The next time your doctor asks you to run some blood tests and then discusses the results with you, asking him/her: what are the “reference ranges” based on?
I bet you most doctors wouldn’t know the answer to that question.
Reference ranges are the “ideal” ranges printed next to each biomarkers on your test. As a general rule of thumb in conventional medicine, if you fall within that range, you’re “fine”.
But there are 2 major flaws with this logic:
Flaw # 1: who wants to be “fine”?! We want to be “great” not “fine”!

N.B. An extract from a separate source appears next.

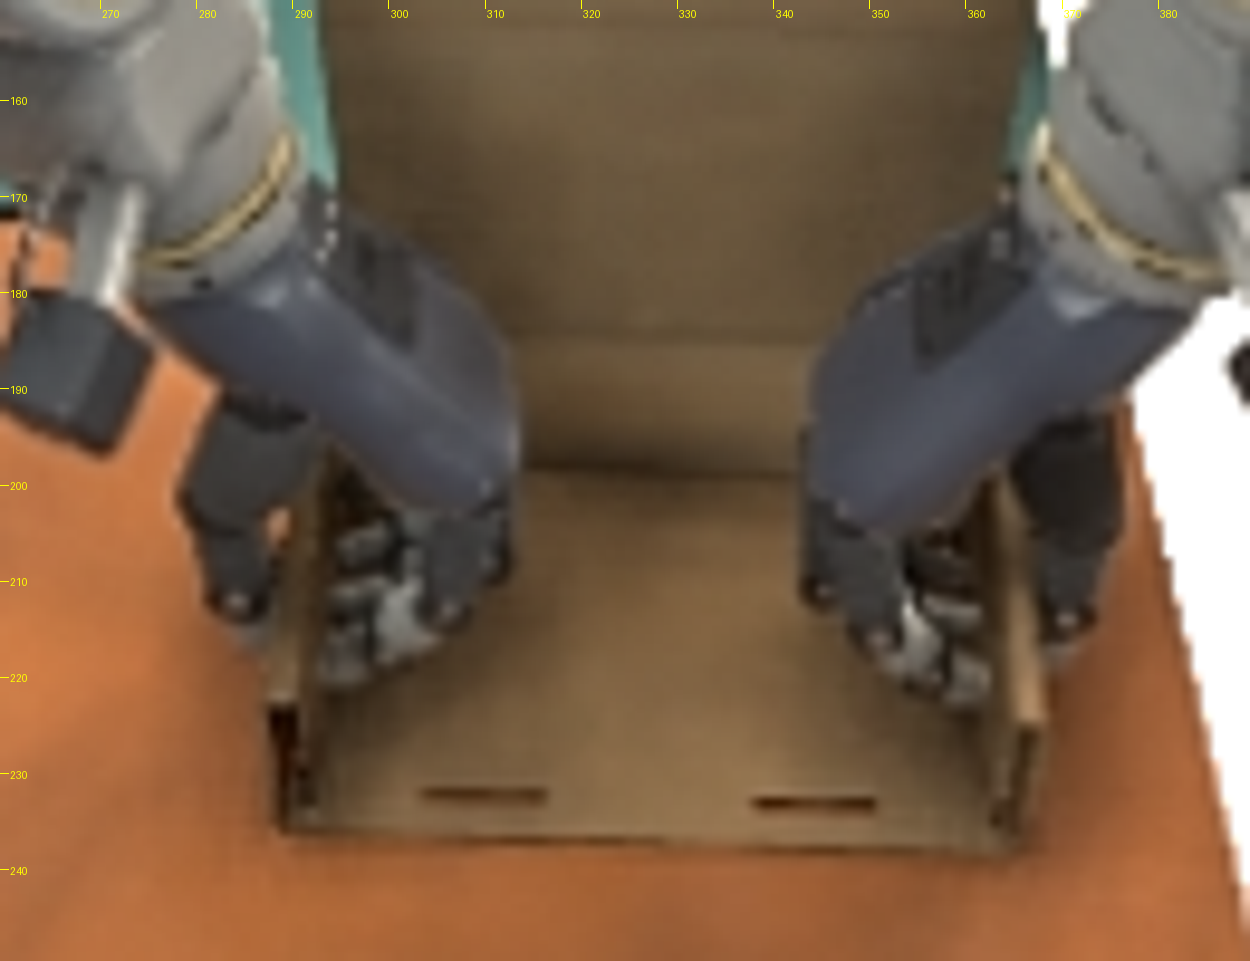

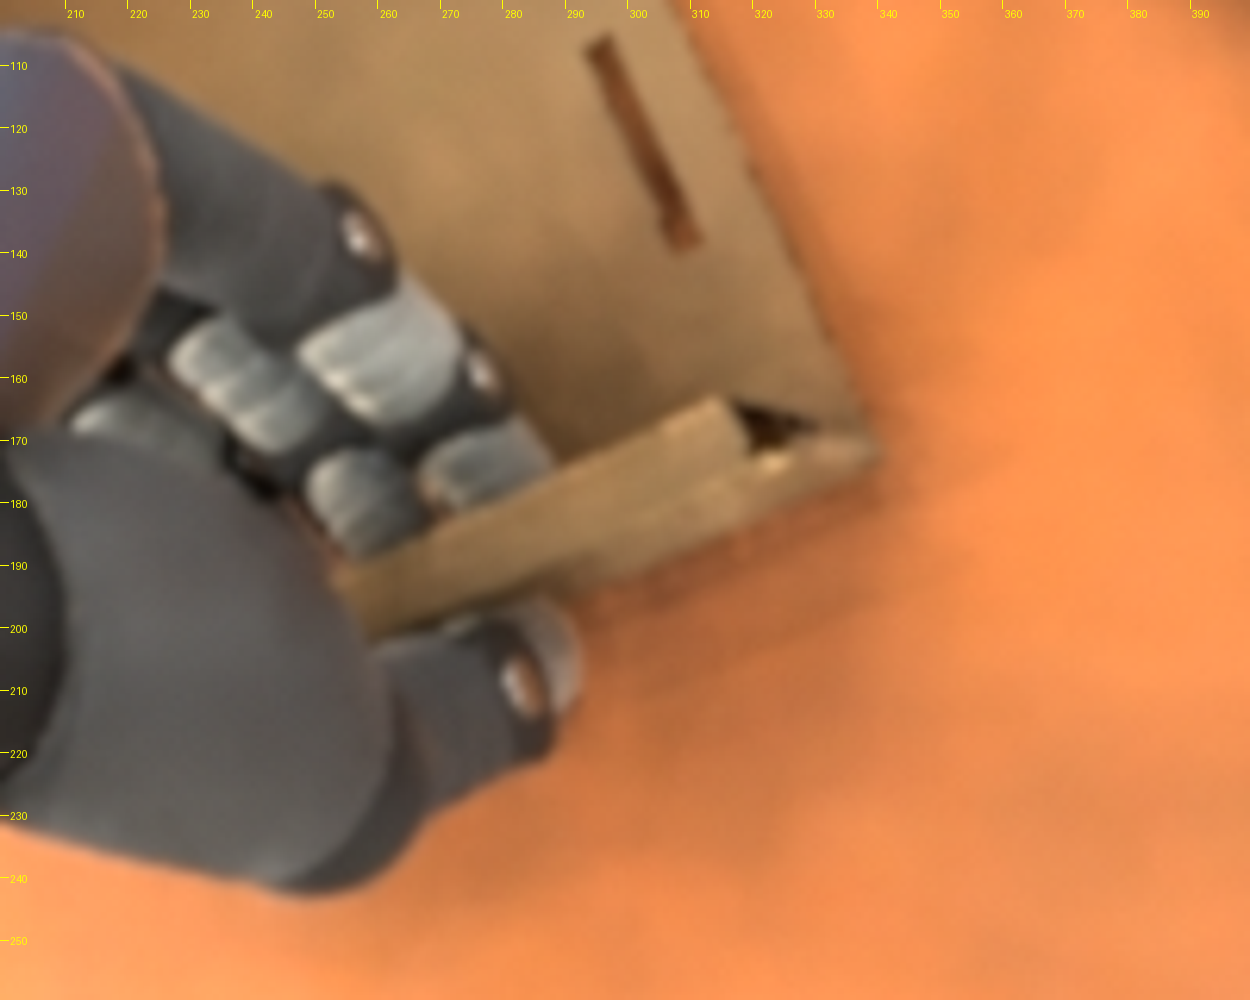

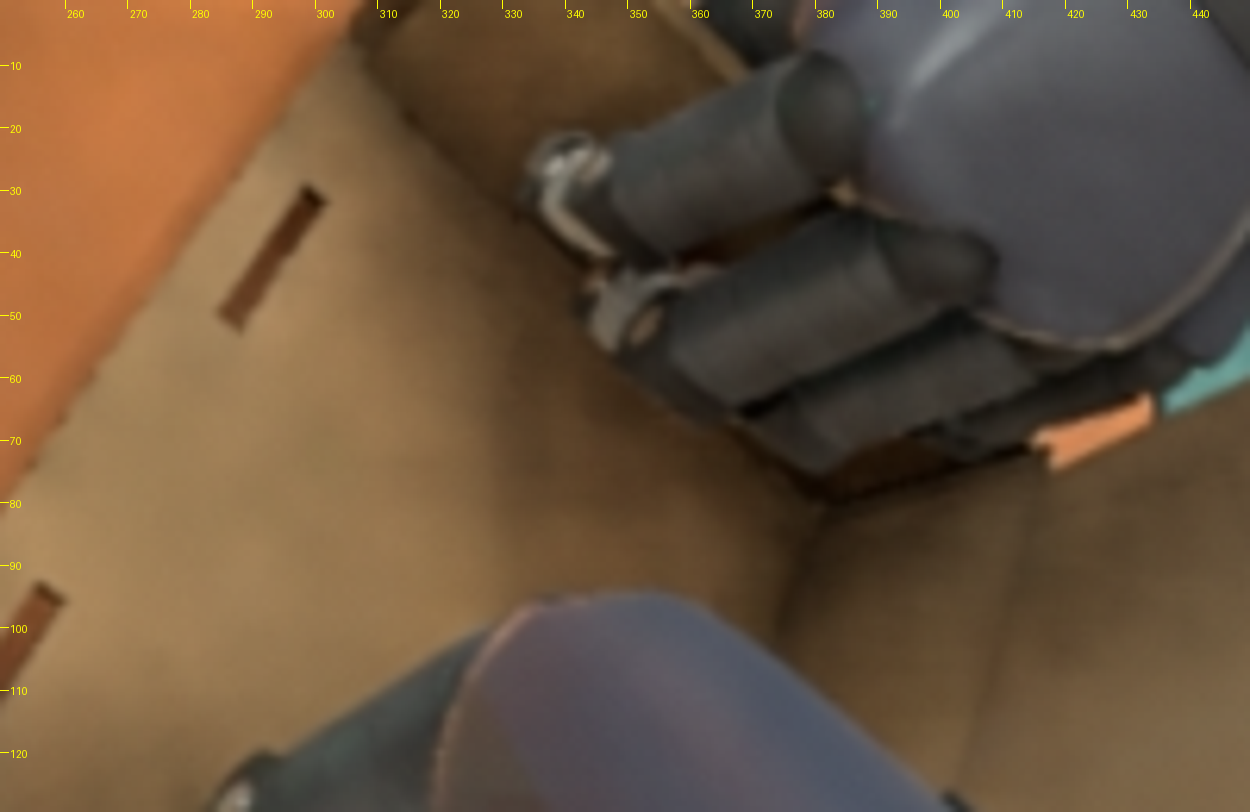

When doctors run these tests, they’re looking for a biomarker which falls outside the range to determine if it’s the reason behind the symptoms you suffer from and why you’re sitting in that waiting room for hours. In other words, if you fall outside the range, you’re “sick” and need to address that problem. If you’re barely inside the range, most doctors wouldn’t even give that test a second glance, pronouncing you as “fine”.
The way the medical community sees this is as follows: being inside the range means absence of disease. But there is a BIG difference between “absence of disease” and “being optimal and feeling that you’re operating at your best” right?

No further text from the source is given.